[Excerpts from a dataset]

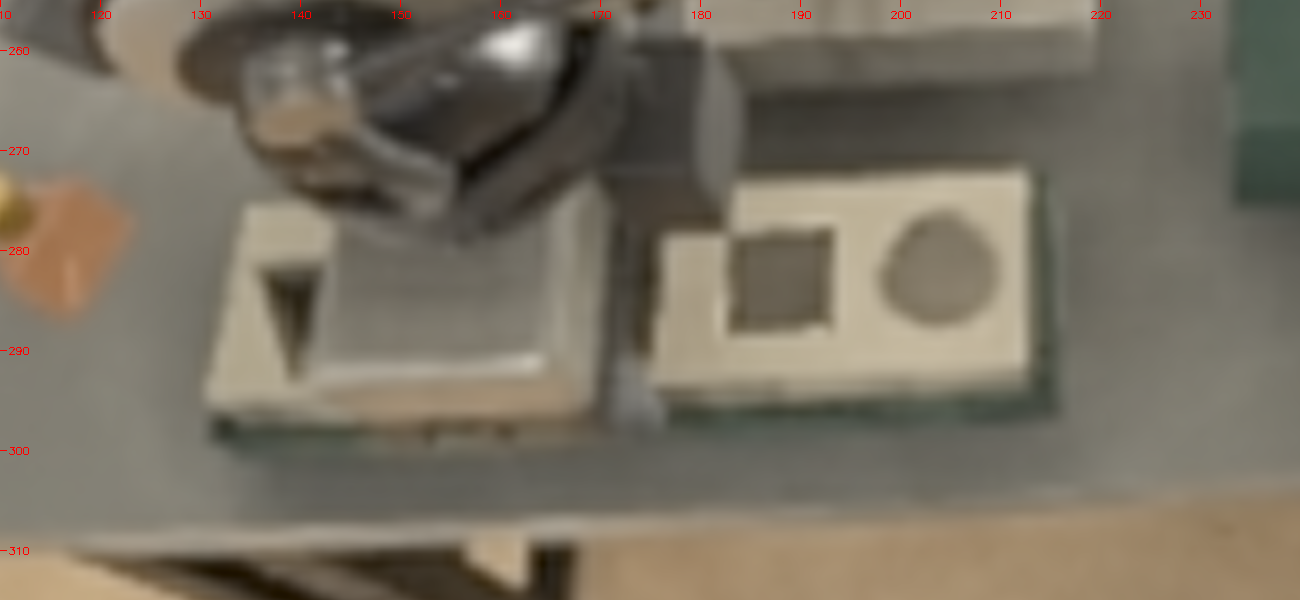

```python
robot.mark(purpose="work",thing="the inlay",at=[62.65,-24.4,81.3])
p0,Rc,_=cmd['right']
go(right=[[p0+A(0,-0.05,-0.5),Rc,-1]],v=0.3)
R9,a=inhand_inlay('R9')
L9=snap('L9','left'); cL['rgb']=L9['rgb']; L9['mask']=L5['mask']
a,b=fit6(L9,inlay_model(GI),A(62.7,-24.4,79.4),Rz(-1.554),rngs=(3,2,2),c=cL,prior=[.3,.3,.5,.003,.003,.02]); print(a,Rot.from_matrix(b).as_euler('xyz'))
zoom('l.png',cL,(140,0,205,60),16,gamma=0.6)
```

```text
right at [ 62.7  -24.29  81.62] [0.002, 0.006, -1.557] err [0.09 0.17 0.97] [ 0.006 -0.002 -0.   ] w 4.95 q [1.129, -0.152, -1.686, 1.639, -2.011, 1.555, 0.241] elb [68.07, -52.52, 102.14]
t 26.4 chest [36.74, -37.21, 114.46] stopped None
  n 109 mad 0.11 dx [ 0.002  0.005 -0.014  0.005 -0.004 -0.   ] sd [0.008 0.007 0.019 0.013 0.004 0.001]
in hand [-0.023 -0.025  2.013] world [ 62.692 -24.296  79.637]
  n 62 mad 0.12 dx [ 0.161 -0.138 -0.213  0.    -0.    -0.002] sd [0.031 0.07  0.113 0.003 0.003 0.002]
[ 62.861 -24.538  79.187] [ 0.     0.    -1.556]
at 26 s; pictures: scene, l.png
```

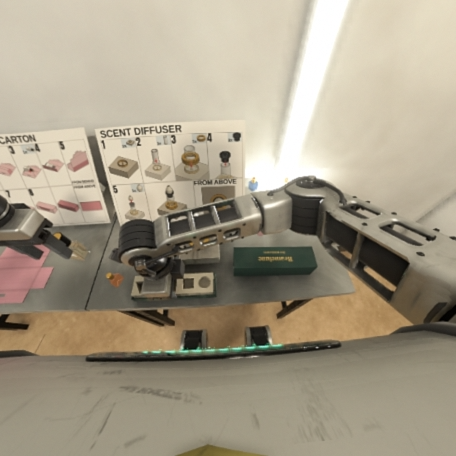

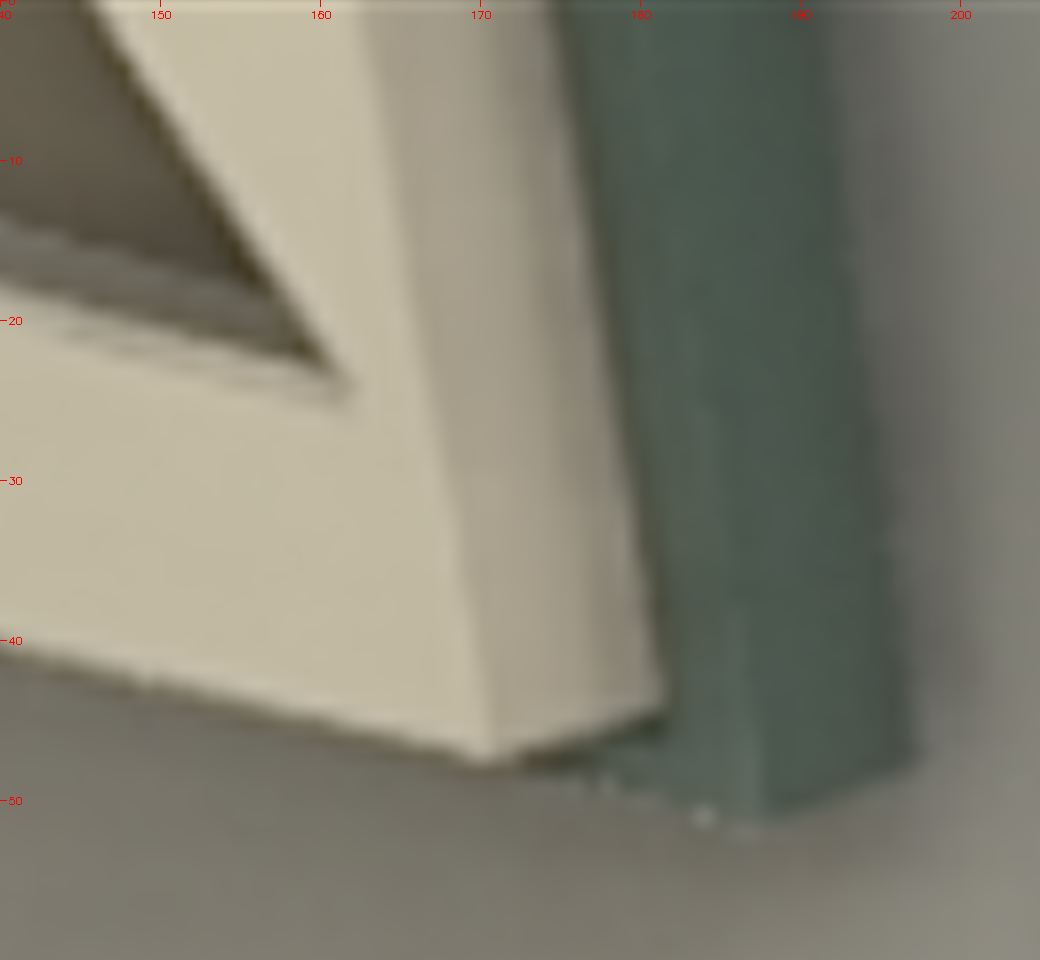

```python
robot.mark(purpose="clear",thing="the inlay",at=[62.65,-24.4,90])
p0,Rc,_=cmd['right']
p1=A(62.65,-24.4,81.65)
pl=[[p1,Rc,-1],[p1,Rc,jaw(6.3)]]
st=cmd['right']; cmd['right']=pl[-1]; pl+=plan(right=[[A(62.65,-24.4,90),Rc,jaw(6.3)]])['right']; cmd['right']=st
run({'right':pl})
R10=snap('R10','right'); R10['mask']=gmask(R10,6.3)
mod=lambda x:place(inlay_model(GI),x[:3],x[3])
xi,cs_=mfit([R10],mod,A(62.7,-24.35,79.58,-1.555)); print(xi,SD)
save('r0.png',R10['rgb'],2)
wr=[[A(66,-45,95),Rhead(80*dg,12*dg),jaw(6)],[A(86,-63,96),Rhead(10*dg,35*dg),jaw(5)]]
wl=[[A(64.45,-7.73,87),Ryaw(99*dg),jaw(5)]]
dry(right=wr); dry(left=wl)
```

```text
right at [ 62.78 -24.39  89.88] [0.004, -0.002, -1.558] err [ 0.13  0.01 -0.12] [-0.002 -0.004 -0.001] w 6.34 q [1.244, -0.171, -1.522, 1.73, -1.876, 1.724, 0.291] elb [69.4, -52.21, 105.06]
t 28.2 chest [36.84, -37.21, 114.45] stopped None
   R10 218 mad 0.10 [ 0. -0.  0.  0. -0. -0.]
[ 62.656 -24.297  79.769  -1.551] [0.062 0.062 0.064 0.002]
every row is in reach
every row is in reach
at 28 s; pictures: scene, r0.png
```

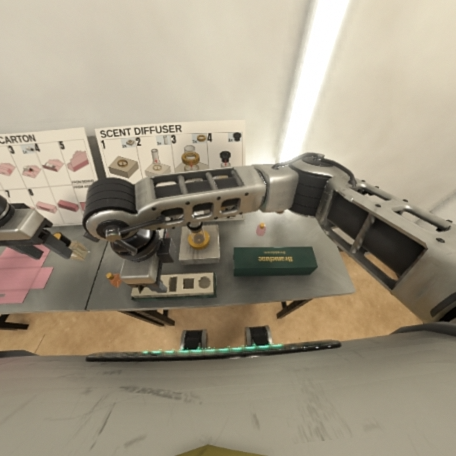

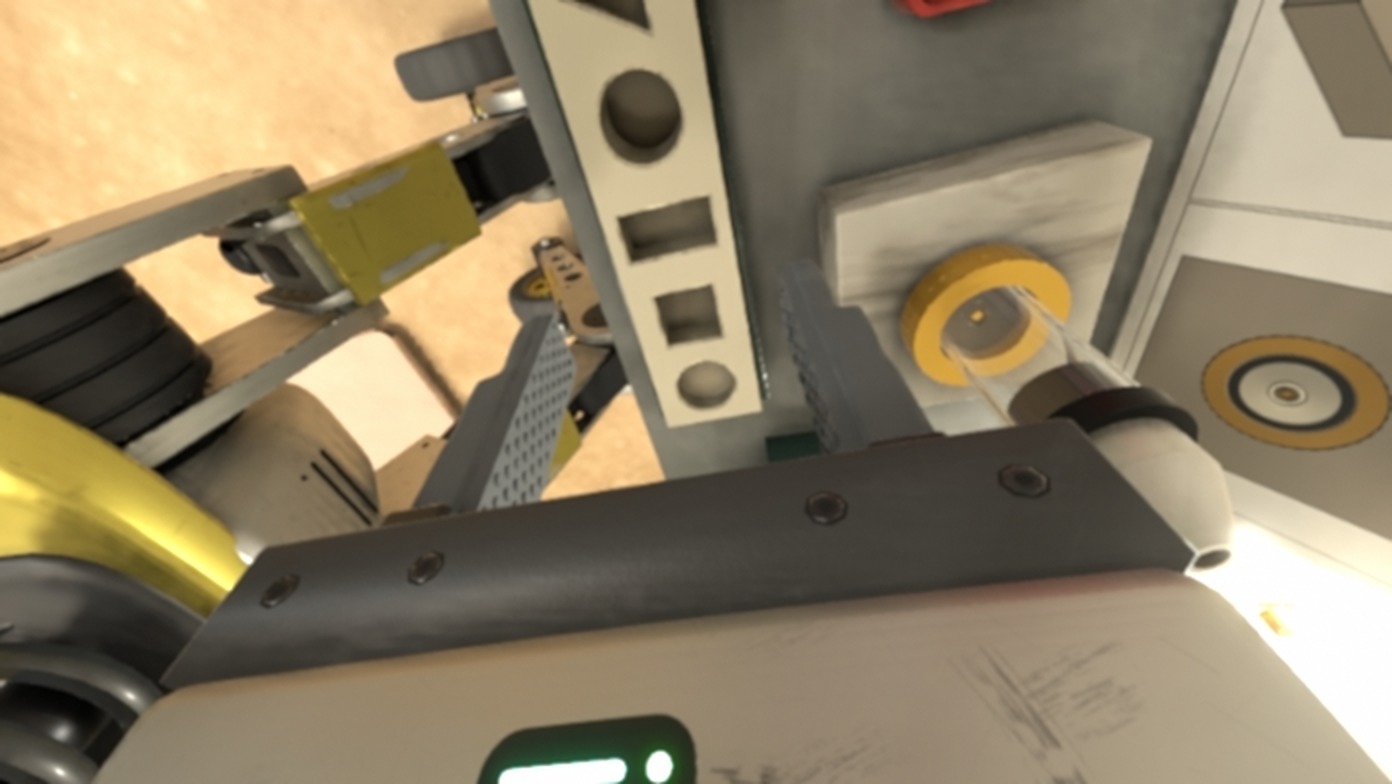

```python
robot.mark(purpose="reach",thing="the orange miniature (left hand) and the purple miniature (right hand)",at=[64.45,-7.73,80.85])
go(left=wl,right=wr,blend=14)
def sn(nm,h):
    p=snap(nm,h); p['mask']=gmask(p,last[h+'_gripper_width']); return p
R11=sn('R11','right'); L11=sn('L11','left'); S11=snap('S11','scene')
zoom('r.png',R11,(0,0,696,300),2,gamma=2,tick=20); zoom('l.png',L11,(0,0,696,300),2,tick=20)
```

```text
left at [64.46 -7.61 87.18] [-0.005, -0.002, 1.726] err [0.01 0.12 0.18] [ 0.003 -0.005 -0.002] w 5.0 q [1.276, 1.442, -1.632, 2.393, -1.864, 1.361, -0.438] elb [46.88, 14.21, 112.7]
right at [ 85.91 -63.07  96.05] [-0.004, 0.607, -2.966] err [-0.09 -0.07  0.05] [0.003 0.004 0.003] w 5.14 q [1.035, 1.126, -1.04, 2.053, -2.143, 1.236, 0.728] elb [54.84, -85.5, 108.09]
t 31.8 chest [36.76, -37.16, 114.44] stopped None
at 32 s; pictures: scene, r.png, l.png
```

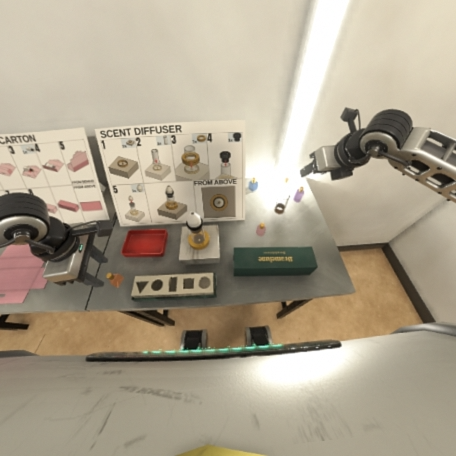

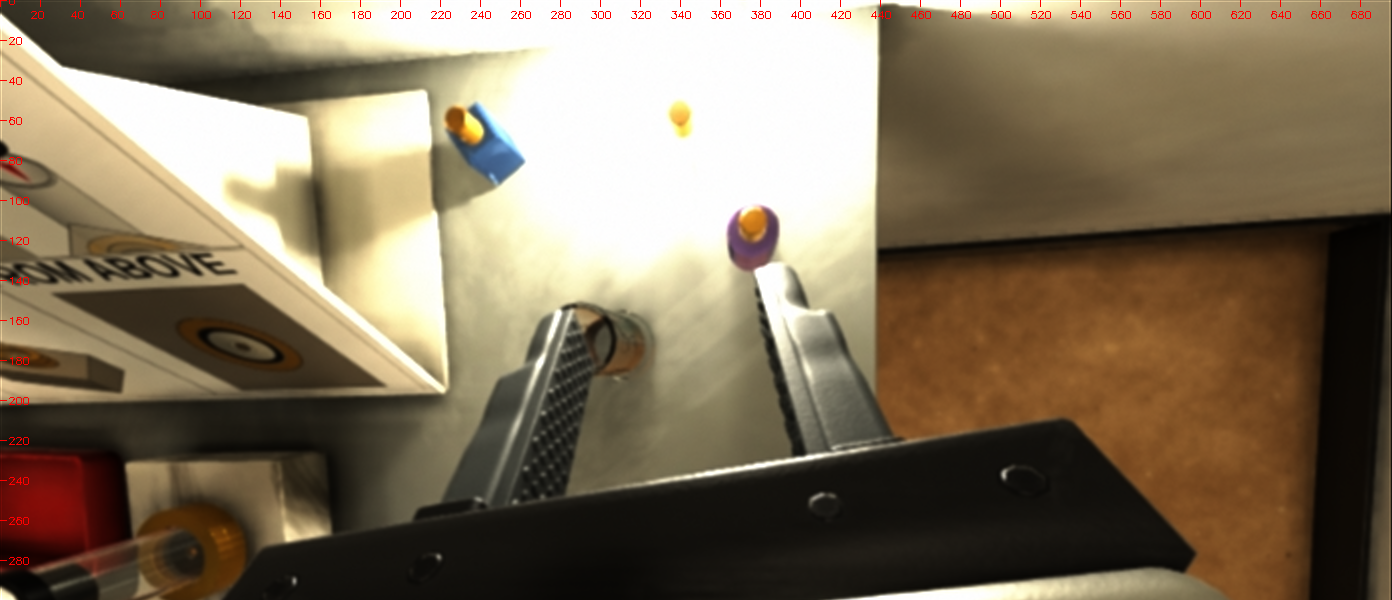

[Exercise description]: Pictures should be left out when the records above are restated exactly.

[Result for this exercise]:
```python
robot.mark(purpose="work",thing="the inlay",at=[62.65,-24.4,81.3])
p0,Rc,_=cmd['right']
go(right=[[p0+A(0,-0.05,-0.5),Rc,-1]],v=0.3)
R9,a=inhand_inlay('R9')
L9=snap('L9','left'); cL['rgb']=L9['rgb']; L9['mask']=L5['mask']
a,b=fit6(L9,inlay_model(GI),A(62.7,-24.4,79.4),Rz(-1.554),rngs=(3,2,2),c=cL,prior=[.3,.3,.5,.003,.003,.02]); print(a,Rot.from_matrix(b).as_euler('xyz'))
zoom('l.png',cL,(140,0,205,60),16,gamma=0.6)
```

```text
right at [ 62.7  -24.29  81.62] [0.002, 0.006, -1.557] err [0.09 0.17 0.97] [ 0.006 -0.002 -0.   ] w 4.95 q [1.129, -0.152, -1.686, 1.639, -2.011, 1.555, 0.241] elb [68.07, -52.52, 102.14]
t 26.4 chest [36.74, -37.21, 114.46] stopped None
  n 109 mad 0.11 dx [ 0.002  0.005 -0.014  0.005 -0.004 -0.   ] sd [0.008 0.007 0.019 0.013 0.004 0.001]
in hand [-0.023 -0.025  2.013] world [ 62.692 -24.296  79.637]
  n 62 mad 0.12 dx [ 0.161 -0.138 -0.213  0.    -0.    -0.002] sd [0.031 0.07  0.113 0.003 0.003 0.002]
[ 62.861 -24.538  79.187] [ 0.     0.    -1.556]
at 26 s; pictures: scene, l.png
```



```python
robot.mark(purpose="clear",thing="the inlay",at=[62.65,-24.4,90])
p0,Rc,_=cmd['right']
p1=A(62.65,-24.4,81.65)
pl=[[p1,Rc,-1],[p1,Rc,jaw(6.3)]]
st=cmd['right']; cmd['right']=pl[-1]; pl+=plan(right=[[A(62.65,-24.4,90),Rc,jaw(6.3)]])['right']; cmd['right']=st
run({'right':pl})
R10=snap('R10','right'); R10['mask']=gmask(R10,6.3)
mod=lambda x:place(inlay_model(GI),x[:3],x[3])
xi,cs_=mfit([R10],mod,A(62.7,-24.35,79.58,-1.555)); print(xi,SD)
save('r0.png',R10['rgb'],2)
wr=[[A(66,-45,95),Rhead(80*dg,12*dg),jaw(6)],[A(86,-63,96),Rhead(10*dg,35*dg),jaw(5)]]
wl=[[A(64.45,-7.73,87),Ryaw(99*dg),jaw(5)]]
dry(right=wr); dry(left=wl)
```

```text
right at [ 62.78 -24.39  89.88] [0.004, -0.002, -1.558] err [ 0.13  0.01 -0.12] [-0.002 -0.004 -0.001] w 6.34 q [1.244, -0.171, -1.522, 1.73, -1.876, 1.724, 0.291] elb [69.4, -52.21, 105.06]
t 28.2 chest [36.84, -37.21, 114.45] stopped None
   R10 218 mad 0.10 [ 0. -0.  0.  0. -0. -0.]
[ 62.656 -24.297  79.769  -1.551] [0.062 0.062 0.064 0.002]
every row is in reach
every row is in reach
at 28 s; pictures: scene, r0.png
```



```python
robot.mark(purpose="reach",thing="the orange miniature (left hand) and the purple miniature (right hand)",at=[64.45,-7.73,80.85])
go(left=wl,right=wr,blend=14)
def sn(nm,h):
    p=snap(nm,h); p['mask']=gmask(p,last[h+'_gripper_width']); return p
R11=sn('R11','right'); L11=sn('L11','left'); S11=snap('S11','scene')
zoom('r.png',R11,(0,0,696,300),2,gamma=2,tick=20); zoom('l.png',L11,(0,0,696,300),2,tick=20)
```

```text
left at [64.46 -7.61 87.18] [-0.005, -0.002, 1.726] err [0.01 0.12 0.18] [ 0.003 -0.005 -0.002] w 5.0 q [1.276, 1.442, -1.632, 2.393, -1.864, 1.361, -0.438] elb [46.88, 14.21, 112.7]
right at [ 85.91 -63.07  96.05] [-0.004, 0.607, -2.966] err [-0.09 -0.07  0.05] [0.003 0.004 0.003] w 5.14 q [1.035, 1.126, -1.04, 2.053, -2.143, 1.236, 0.728] elb [54.84, -85.5, 108.09]
t 31.8 chest [36.76, -37.16, 114.44] stopped None
at 32 s; pictures: scene, r.png, l.png
```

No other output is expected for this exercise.